The ‘New Long Beach’

The ‘New Long Beach’

Local 11 On the Job
By Oren Peleg

While on a lunch break, a bearded man donning an orange vest and a hardhat adorned with “IBEW 11” stickers sat on a bench eating a sandwich. His nostrils flared at the smell of the pungent ocean air.

“The air is so salty. That’s Long Beach,” he said.

A coworker seated next to him picked up a taco and gestured to the construction site behind them, replying, “but this is the new Long Beach.”

That new Long Beach will soon feature the brand new Long Beach Civic Center that’s set to revitalize the city’s downtown district for local residents, businesses and visitors. With a price tag of $520 million, the finished product will replace the old city hall and create state-of-the-art offices for the Port of Long Beach, a new main city library branch and a retail marketplace and expansive public park.
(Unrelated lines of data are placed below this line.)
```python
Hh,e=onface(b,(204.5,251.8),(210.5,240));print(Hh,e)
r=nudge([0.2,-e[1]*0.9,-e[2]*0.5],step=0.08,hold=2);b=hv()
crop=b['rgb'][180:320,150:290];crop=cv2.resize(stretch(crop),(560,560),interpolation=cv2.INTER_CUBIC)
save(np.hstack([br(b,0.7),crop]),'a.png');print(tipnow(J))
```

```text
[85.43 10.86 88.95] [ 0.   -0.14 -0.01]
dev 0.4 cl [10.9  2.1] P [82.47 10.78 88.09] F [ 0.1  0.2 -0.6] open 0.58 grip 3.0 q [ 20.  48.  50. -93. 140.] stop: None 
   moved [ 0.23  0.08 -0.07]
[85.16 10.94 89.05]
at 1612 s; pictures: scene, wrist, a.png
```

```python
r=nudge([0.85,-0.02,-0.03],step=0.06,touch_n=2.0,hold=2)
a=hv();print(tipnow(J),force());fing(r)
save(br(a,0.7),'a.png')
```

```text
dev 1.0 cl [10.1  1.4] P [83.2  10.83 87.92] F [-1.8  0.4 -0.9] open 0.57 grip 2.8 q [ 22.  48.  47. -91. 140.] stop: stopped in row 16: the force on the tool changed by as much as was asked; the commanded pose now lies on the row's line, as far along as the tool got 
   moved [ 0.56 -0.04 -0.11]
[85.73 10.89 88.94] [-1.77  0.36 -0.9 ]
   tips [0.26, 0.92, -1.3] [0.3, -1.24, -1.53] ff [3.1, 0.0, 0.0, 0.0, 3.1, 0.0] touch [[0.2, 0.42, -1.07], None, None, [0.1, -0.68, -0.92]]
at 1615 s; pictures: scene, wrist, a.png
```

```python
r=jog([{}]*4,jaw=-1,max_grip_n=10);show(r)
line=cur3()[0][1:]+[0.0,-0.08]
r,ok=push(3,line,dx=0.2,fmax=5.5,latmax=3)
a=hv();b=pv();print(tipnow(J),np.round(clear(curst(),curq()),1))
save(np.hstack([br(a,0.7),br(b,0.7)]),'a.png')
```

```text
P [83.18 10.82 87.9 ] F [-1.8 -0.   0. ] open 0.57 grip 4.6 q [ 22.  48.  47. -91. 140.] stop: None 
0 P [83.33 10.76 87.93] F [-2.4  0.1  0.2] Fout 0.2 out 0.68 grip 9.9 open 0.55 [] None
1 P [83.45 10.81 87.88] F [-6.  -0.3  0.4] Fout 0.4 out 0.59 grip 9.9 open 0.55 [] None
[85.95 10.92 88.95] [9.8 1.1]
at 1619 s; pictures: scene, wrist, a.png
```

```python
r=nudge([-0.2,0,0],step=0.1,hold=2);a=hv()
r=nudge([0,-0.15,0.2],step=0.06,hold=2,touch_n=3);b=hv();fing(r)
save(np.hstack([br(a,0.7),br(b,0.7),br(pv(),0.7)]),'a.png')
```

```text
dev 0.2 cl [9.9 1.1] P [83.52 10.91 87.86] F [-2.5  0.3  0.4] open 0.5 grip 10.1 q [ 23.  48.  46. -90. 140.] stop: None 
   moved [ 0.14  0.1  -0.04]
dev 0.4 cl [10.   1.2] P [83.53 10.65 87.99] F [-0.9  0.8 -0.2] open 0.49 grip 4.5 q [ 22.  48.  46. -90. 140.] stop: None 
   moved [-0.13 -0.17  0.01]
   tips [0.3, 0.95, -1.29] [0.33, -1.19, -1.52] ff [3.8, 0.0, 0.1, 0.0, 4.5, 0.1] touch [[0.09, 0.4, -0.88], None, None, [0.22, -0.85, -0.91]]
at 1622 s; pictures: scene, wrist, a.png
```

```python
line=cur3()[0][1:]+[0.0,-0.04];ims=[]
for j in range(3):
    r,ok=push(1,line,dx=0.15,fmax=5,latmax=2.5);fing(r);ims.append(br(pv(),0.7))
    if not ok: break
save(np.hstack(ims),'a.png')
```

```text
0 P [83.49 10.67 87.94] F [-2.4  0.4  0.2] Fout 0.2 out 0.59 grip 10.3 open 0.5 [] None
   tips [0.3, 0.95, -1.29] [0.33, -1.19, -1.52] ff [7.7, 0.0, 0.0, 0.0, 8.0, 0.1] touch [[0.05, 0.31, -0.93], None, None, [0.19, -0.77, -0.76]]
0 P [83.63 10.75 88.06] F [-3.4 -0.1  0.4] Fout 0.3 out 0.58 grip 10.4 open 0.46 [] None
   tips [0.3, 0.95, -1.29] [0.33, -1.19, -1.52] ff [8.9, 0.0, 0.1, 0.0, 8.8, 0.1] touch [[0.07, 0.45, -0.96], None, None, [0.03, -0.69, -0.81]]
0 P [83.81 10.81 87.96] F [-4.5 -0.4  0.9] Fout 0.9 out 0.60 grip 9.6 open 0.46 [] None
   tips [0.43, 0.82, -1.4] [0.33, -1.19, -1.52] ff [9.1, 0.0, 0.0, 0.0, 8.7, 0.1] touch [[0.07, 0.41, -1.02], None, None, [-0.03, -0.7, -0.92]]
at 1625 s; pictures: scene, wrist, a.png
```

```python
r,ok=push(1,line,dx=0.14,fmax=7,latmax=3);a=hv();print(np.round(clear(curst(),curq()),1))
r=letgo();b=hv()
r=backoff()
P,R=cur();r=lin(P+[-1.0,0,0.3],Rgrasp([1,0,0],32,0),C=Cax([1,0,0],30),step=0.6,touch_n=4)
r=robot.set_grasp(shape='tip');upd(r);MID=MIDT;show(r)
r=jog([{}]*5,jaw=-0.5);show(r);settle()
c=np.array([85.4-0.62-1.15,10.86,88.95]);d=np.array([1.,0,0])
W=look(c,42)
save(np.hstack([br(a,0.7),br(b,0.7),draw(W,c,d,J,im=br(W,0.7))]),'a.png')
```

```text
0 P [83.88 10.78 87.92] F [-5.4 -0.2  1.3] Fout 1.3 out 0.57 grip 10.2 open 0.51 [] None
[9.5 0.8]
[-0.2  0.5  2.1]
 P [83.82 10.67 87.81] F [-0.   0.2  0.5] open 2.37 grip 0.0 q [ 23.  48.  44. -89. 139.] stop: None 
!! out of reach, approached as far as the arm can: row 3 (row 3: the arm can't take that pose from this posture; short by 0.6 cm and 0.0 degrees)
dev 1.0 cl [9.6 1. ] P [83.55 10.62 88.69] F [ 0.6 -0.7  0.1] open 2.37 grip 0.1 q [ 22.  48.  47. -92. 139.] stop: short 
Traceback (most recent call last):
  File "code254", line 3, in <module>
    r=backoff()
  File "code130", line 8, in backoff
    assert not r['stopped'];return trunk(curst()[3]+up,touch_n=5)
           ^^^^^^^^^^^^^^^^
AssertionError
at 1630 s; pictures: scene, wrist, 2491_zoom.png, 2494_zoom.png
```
Ground broke in June of 2016 and the project’s three main buildings are slated for a mid-2019 completion date, while the public park should be ready by late 2020. Currently, nearly two-dozen highly skilled IBEW 11 electricians working for Telenet VoIP Inc are working at a breakneck pace to install wiring, security systems, electrical foundations and infrastructure and data connectivity at the site.

For some of them, like 28-year-old Detwan Green, a sound installer technician on site, the project carries a personal significance.

“I live like five or ten minutes away from here. I grew up right around here so I know Long Beach inside and out,” Green said standing inside the old court building that will soon house Port of Long Beach employee offices. “I’m really excited to see this when it’s done and tell people that I took part in the project that’s going to be so important to this city we live in. I’ll be able to say I actually pulled cable. That’s always going to be nice to hold onto.”

The IBEW 11 professionals on the project are wearing many hats. Teams spread out amongst the three buildings are pulling 300-foot-long standardized Cat 6A cables to connect multiple floors to main data centers, creating new cooling air racks and cabinets for those data centers, putting in and updating telecommunications facilities and retrofitting the buildings with cutting edge seismic installation.

George Nolasco, 33, a 10-year Local 11 member, has spent the majority of the last few months in a cramped telecommunications room. “I’m just making sure all the connections are landed correctly, that’s the main challenge here,” he said. “Hopefully, this way phone lines will be good to go throughout and it’ll minimize any trouble shooting that needs to be done.

Before joining the union ranks, Nolasco worked in the trade for 12 years. He’s noticed the difference having IBEW 11 in his corner makes in more ways than one.

“The pay, the treatment and the medical has meant the world to me and my family,” Nolasco, who lives in Downey, said. “The medical benefits, especially, have been so good for us.”

Speaking from inside the future Port of Long Beach employee offices, Jose Sierra, 40, nodded at the hive-like activity buzzing around him. Workers were in the midst of ripping out and installing new carpet, placing furniture, setting up desktop computers and adjusting light fixtures.

“That’s been the main challenge, working in sync with so many different trades,” Sierra, who joined IBEW 11 in 2004, said. “I’m up and down on every floor, the basement and the roof even, helping the foreman make plans, terminating cables, routing and dressing them as cleanly as possible. It’s a grind but we’re having fun doing it.”

Sierra, like Nolasco, worked non-union jobs prior and values the sense of security Local 11 provides. “You don’t have to fight for a job and you don’t have to fight to get paid. No matter what site or what job you’re on, you get your rate. Coming from where I’ve been, that’s everything.”

Overseeing everything is Chris Duran, 36, the site’s general foreman responsible for directing workflow. On this job, he’s proudly taken on an added responsibility—mentoring younger members.

“One of the best part about this work is seeing young guys come up and develop pride in their craft,” he said. “I love seeing that and playing a part in that.”

Case in point: Detwan Green, the aforementioned Long Beach native. Green has only been in the union for six months and this project is his first since securing membership. Even though he imagines a bright future ahead, he’s confident this site will hold a special place in his heart.

“Not every project will be this special,” he said. “Getting to do something like this in my own community is unique. But being in the union has been so amazing for me and my family and I’m looking forward to many more happy years doing this.”